12 Steps of Christmas | Introduction

Before we begin with Step One and Morning Prayer on Christmas Day, here’s a little background information about the Daily Office, the 12 Steps, and my plan for this series that you may find helpful.

About the Daily Office

From the beginning, Christians, like their Jewish forebears, have prayed at set times of the day. (See Acts 3:1, for example.)

Over the centuries, and especially with the rise of monastic communities, Christians gathered to pray as often as seven times a day (emulating Psalm 119:164).

That sevenfold monastic pattern was simplified during the Reformation, and in the Church of England became two “offices” of Morning and Evening Prayer.

The Roman Catholic Church may refer to these prayers as the Liturgy of the Hours, the Orthodox Churches may refer to them as divine services or divine offices, and the Episcopal Church (to which I belong) refers to them as the Daily Office.

Whatever differences there may be — in number of services, times of the day, selections from Scripture to be read at certain times — there is a basic pattern to the Daily Office that’s pretty common.

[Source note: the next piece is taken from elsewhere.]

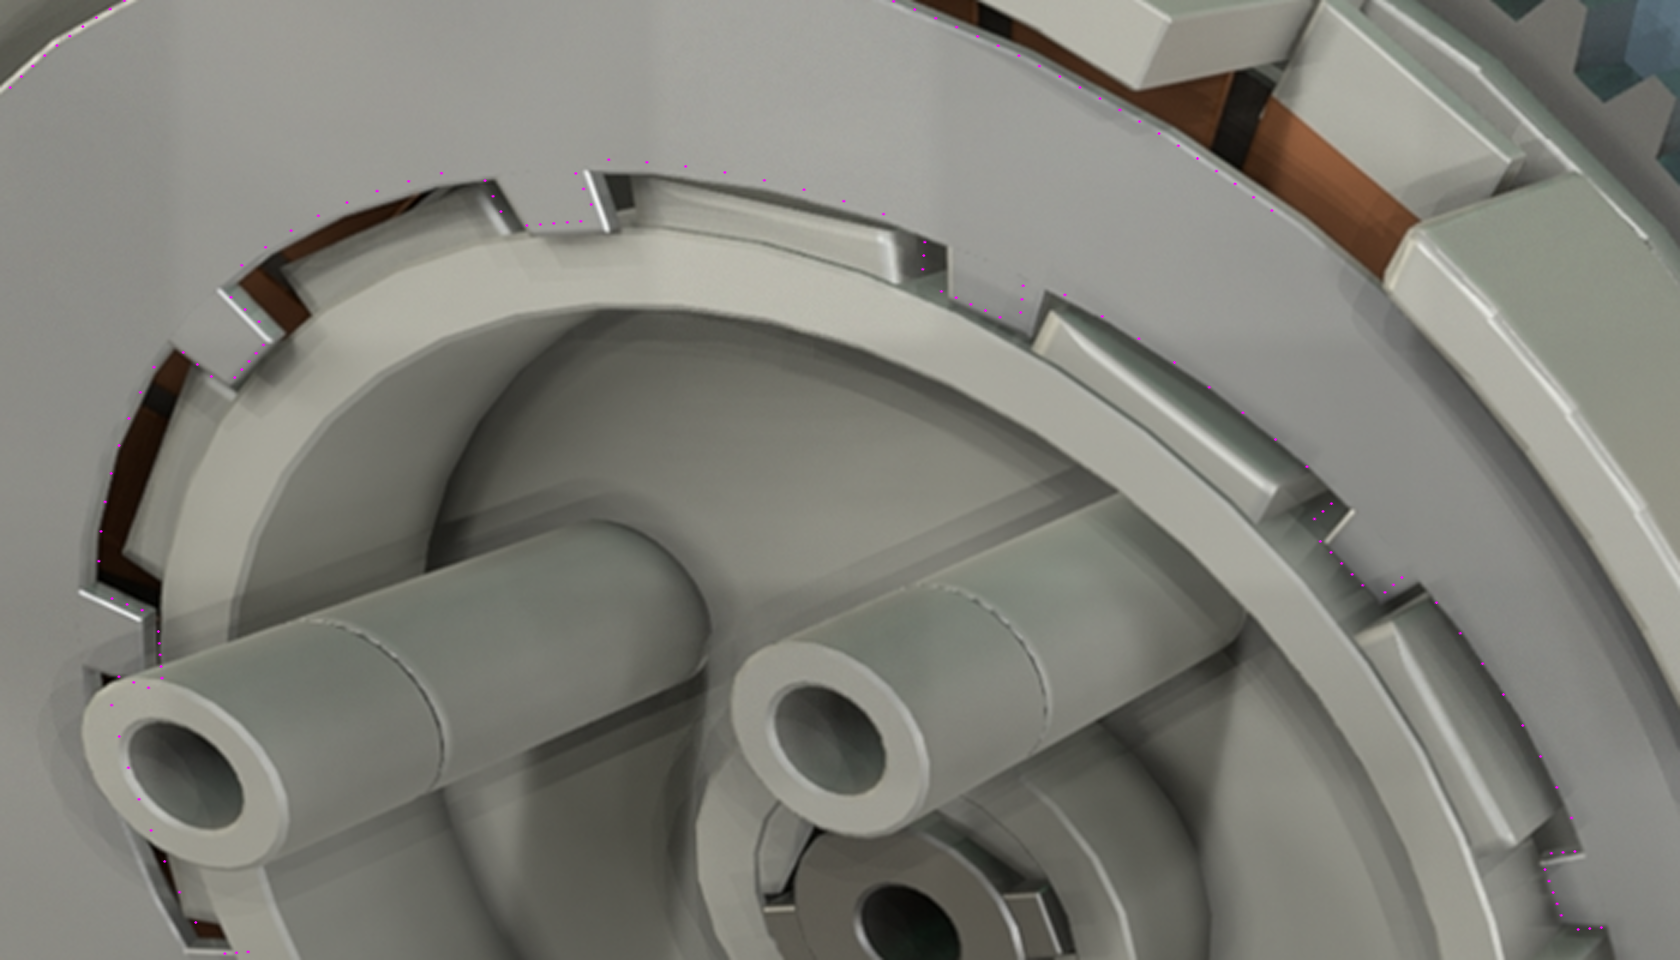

The Psalter – Reading from the Psalms has for centuries been the foundation of daily prayer.

In the Episcopal Church, the 150 psalms are read at Morning and Evening Prayer on a seven-week cycle.

The Lessons – Readings from the Hebrew Bible (or the Old Testament) and from the New Testament are next. In some churches, those readings are relatively short (maybe just a verse or two) and may be called “chapters.”

In the Episcopal Church, we have inherited a tradition of reading a lot of Scripture in the Daily Office. Over the course of two years, we read most of the Old Testament once and the whole New Testament twice.

The schedule of what Psalms and Scripture lessons are to be read on a particular day is called the “lectionary.”

The Prayers – Beginning with the Lord’s Prayer, we pray for our own needs and those of others and we give thanks to God for the blessings we enjoy.

In the Episcopal Church, there are special prayers called “collects” that set themes for every Sunday of the year, for days of the week, and for special occasions. At each office, we commonly read two or three of these collects.

About the 12 Steps

The 12 Steps of Alcoholics Anonymous, according to the history timeline on the AA website, date to 1938 and to the early experience of the first members.

They are “a group of principles, spiritual in their nature, which, if practiced as a way of life, can expel the obsession to drink and enable the sufferer to become happily and usefully whole.”

The 12 Steps were codified from the “Big Book” titled Alcoholics Anonymous, which also includes stories sharing members’ experience, strength, and hope.

You can read the 12 Steps in short form or in the longer form of the book Twelve Steps and Twelve Traditions.

About this blog

I’ve been praying the Daily Office for about 23 years now, since before my ordination as a deacon in the Episcopal Church, and I’ve been writing and teaching about it for many years.

I’ve only been practicing recovery for a little over two years now, since becoming sober in October 2013.

Three things really stand out for me as I compare the two practices:

The first thing that struck me about AA meetings is the regular reading and re-reading of the Big Book and of the “12 and 12.”

This constant return to the basic texts of AA has a lot in common with the practice of the Daily Office.

Year after year, season after season, week after week, “one day at a time,” the words of the basic texts — Bible or Big Book — soak into your imagination, and you begin a process of incorporating their wisdom into your daily living.

The second thing that I discovered is that both AA and the church talk about similar spiritual practices; we just call them by different names. For example, what AA calls a “daily self-inventory” the church calls “Confession of Sin.”

And third, both practices are done not because you feel like it, but because it’s time to do it.

We pray Morning Prayer each day at 6 am because that’s the time to do it; we go to an AA meeting on Friday evenings because that’s the time to do it. We can enjoy a “daily reprieve contingent on the maintenance of our spiritual condition” (Big Book 85).

The 12 Steps of Christmas

Each day during the 12 Days of Christmas, we will read one of the 12 steps and pray the Daily Office with its psalms and Bible lessons as appointed in the lectionary.

From the resonances between them, perhaps some wisdom will emerge that will help in our “spiritual awakening.”

I look forward to having you join me in the process for the next 12 days, and I invite you to share in the conversation by adding your comments.

Merry Christmas!

5 thoughts on “12 Steps of Christmas | Introduction

  1. Anthony

    Thank you for this site; what a great idea. I am a friend of Bill W. and also an enthusiastic Episcopalian who regularly prays the Office and your 12 steps/12 days practice is a terrific grounding during a time of year so many of us lose our balance.